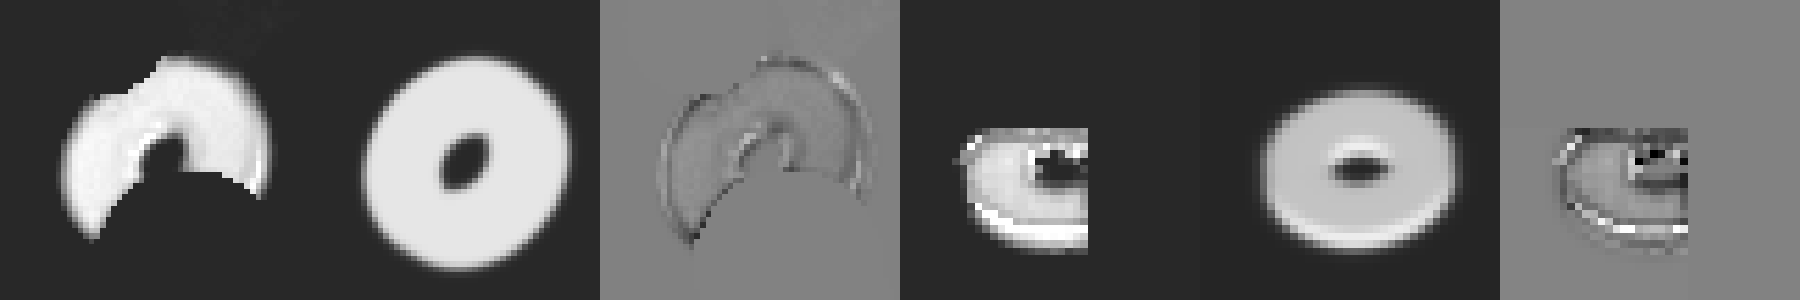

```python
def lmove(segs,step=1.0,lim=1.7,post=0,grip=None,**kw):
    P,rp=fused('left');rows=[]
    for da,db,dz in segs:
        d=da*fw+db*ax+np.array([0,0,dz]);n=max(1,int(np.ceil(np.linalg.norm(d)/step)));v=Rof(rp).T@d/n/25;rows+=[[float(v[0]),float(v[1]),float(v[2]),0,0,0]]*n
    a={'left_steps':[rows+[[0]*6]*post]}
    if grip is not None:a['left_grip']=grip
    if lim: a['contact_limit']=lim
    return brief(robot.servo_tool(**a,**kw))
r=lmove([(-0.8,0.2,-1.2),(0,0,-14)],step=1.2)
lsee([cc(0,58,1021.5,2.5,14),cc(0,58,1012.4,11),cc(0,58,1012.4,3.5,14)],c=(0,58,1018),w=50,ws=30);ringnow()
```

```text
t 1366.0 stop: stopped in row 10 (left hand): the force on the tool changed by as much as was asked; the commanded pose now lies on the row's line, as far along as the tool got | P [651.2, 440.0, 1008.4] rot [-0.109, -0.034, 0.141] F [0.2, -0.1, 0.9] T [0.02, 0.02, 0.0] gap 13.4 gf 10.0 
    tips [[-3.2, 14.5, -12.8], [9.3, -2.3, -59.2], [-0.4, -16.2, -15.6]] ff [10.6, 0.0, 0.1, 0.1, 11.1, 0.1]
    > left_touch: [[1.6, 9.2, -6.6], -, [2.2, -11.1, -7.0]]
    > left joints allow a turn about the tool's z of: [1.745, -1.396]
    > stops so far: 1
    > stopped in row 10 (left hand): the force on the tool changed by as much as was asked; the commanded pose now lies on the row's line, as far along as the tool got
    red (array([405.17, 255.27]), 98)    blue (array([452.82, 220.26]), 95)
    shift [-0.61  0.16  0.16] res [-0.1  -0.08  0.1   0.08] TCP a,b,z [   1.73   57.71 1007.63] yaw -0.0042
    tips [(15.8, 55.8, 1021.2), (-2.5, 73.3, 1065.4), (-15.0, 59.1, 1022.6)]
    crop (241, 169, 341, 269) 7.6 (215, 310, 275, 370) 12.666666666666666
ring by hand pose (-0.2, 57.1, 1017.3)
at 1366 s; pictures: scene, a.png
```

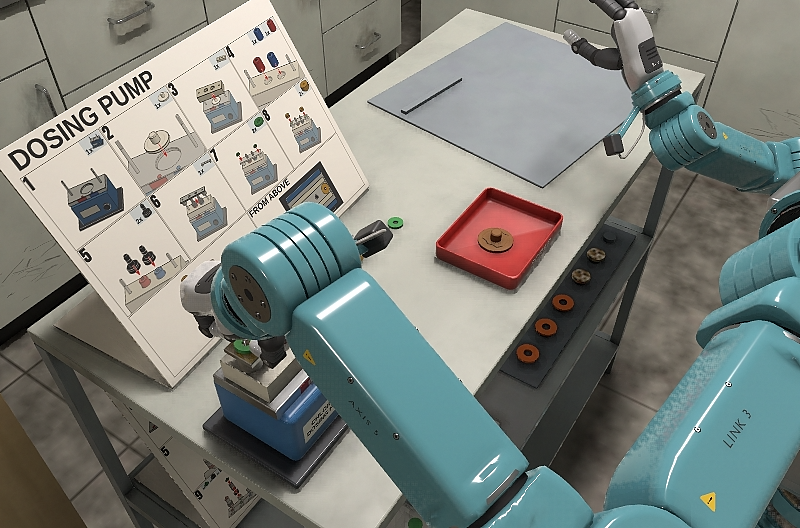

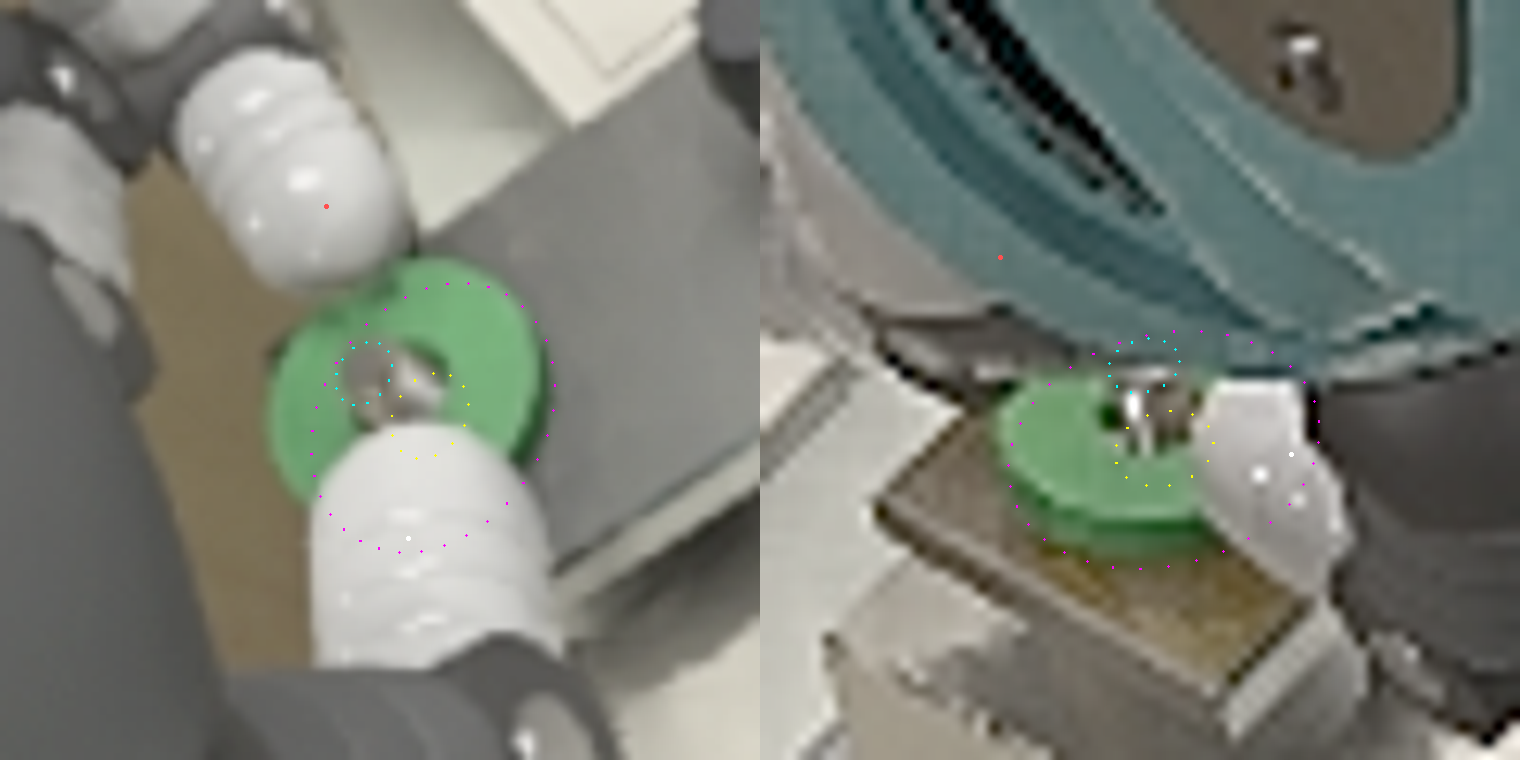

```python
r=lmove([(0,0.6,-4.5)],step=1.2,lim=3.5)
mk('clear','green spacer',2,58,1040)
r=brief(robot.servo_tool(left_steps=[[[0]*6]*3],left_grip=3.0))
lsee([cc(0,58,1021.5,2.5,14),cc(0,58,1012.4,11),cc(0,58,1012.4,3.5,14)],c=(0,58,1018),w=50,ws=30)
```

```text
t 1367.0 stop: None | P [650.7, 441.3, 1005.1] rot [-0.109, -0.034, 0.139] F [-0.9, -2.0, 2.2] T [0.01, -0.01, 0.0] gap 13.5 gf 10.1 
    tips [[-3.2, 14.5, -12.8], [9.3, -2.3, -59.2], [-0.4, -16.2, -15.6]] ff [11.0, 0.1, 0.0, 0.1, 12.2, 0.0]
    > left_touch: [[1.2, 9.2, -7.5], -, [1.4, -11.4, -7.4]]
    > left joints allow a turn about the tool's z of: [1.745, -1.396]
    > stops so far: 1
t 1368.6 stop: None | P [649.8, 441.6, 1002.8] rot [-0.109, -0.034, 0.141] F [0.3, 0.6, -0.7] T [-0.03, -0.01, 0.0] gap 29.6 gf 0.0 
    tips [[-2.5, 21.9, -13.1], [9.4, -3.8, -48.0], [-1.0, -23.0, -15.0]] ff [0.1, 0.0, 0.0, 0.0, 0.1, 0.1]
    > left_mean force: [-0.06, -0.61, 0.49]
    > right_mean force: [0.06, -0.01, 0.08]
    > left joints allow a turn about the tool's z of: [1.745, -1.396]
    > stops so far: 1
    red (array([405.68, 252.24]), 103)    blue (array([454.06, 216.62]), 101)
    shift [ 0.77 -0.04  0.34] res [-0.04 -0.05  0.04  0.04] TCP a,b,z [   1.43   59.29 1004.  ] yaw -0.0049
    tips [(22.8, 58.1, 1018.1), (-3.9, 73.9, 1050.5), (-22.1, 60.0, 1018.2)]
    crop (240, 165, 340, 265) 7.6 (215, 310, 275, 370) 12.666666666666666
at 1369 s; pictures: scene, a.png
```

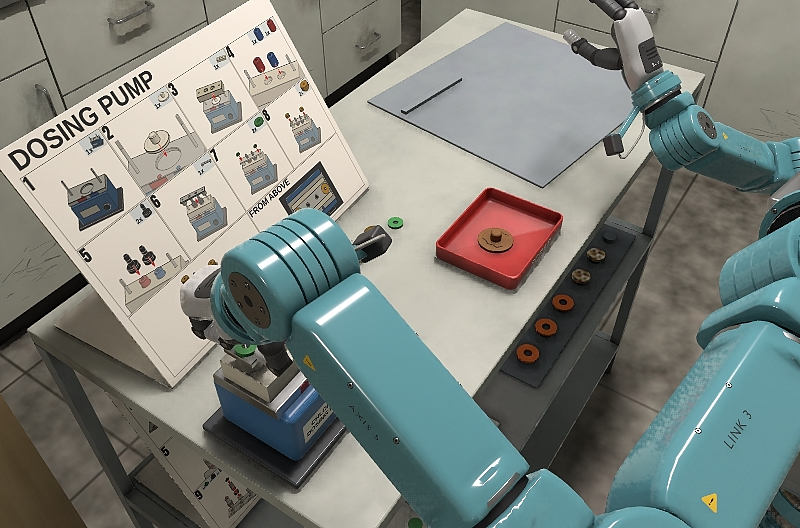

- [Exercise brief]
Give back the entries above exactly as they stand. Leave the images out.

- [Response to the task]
```python
def lmove(segs,step=1.0,lim=1.7,post=0,grip=None,**kw):
    P,rp=fused('left');rows=[]
    for da,db,dz in segs:
        d=da*fw+db*ax+np.array([0,0,dz]);n=max(1,int(np.ceil(np.linalg.norm(d)/step)));v=Rof(rp).T@d/n/25;rows+=[[float(v[0]),float(v[1]),float(v[2]),0,0,0]]*n
    a={'left_steps':[rows+[[0]*6]*post]}
    if grip is not None:a['left_grip']=grip
    if lim: a['contact_limit']=lim
    return brief(robot.servo_tool(**a,**kw))
r=lmove([(-0.8,0.2,-1.2),(0,0,-14)],step=1.2)
lsee([cc(0,58,1021.5,2.5,14),cc(0,58,1012.4,11),cc(0,58,1012.4,3.5,14)],c=(0,58,1018),w=50,ws=30);ringnow()
```

```text
t 1366.0 stop: stopped in row 10 (left hand): the force on the tool changed by as much as was asked; the commanded pose now lies on the row's line, as far along as the tool got | P [651.2, 440.0, 1008.4] rot [-0.109, -0.034, 0.141] F [0.2, -0.1, 0.9] T [0.02, 0.02, 0.0] gap 13.4 gf 10.0 
    tips [[-3.2, 14.5, -12.8], [9.3, -2.3, -59.2], [-0.4, -16.2, -15.6]] ff [10.6, 0.0, 0.1, 0.1, 11.1, 0.1]
    > left_touch: [[1.6, 9.2, -6.6], -, [2.2, -11.1, -7.0]]
    > left joints allow a turn about the tool's z of: [1.745, -1.396]
    > stops so far: 1
    > stopped in row 10 (left hand): the force on the tool changed by as much as was asked; the commanded pose now lies on the row's line, as far along as the tool got
    red (array([405.17, 255.27]), 98)    blue (array([452.82, 220.26]), 95)
    shift [-0.61  0.16  0.16] res [-0.1  -0.08  0.1   0.08] TCP a,b,z [   1.73   57.71 1007.63] yaw -0.0042
    tips [(15.8, 55.8, 1021.2), (-2.5, 73.3, 1065.4), (-15.0, 59.1, 1022.6)]
    crop (241, 169, 341, 269) 7.6 (215, 310, 275, 370) 12.666666666666666
ring by hand pose (-0.2, 57.1, 1017.3)
at 1366 s; pictures: scene, a.png
```



```python
r=lmove([(0,0.6,-4.5)],step=1.2,lim=3.5)
mk('clear','green spacer',2,58,1040)
r=brief(robot.servo_tool(left_steps=[[[0]*6]*3],left_grip=3.0))
lsee([cc(0,58,1021.5,2.5,14),cc(0,58,1012.4,11),cc(0,58,1012.4,3.5,14)],c=(0,58,1018),w=50,ws=30)
```

```text
t 1367.0 stop: None | P [650.7, 441.3, 1005.1] rot [-0.109, -0.034, 0.139] F [-0.9, -2.0, 2.2] T [0.01, -0.01, 0.0] gap 13.5 gf 10.1 
    tips [[-3.2, 14.5, -12.8], [9.3, -2.3, -59.2], [-0.4, -16.2, -15.6]] ff [11.0, 0.1, 0.0, 0.1, 12.2, 0.0]
    > left_touch: [[1.2, 9.2, -7.5], -, [1.4, -11.4, -7.4]]
    > left joints allow a turn about the tool's z of: [1.745, -1.396]
    > stops so far: 1
t 1368.6 stop: None | P [649.8, 441.6, 1002.8] rot [-0.109, -0.034, 0.141] F [0.3, 0.6, -0.7] T [-0.03, -0.01, 0.0] gap 29.6 gf 0.0 
    tips [[-2.5, 21.9, -13.1], [9.4, -3.8, -48.0], [-1.0, -23.0, -15.0]] ff [0.1, 0.0, 0.0, 0.0, 0.1, 0.1]
    > left_mean force: [-0.06, -0.61, 0.49]
    > right_mean force: [0.06, -0.01, 0.08]
    > left joints allow a turn about the tool's z of: [1.745, -1.396]
    > stops so far: 1
    red (array([405.68, 252.24]), 103)    blue (array([454.06, 216.62]), 101)
    shift [ 0.77 -0.04  0.34] res [-0.04 -0.05  0.04  0.04] TCP a,b,z [   1.43   59.29 1004.  ] yaw -0.0049
    tips [(22.8, 58.1, 1018.1), (-3.9, 73.9, 1050.5), (-22.1, 60.0, 1018.2)]
    crop (240, 165, 340, 265) 7.6 (215, 310, 275, 370) 12.666666666666666
at 1369 s; pictures: scene, a.png
```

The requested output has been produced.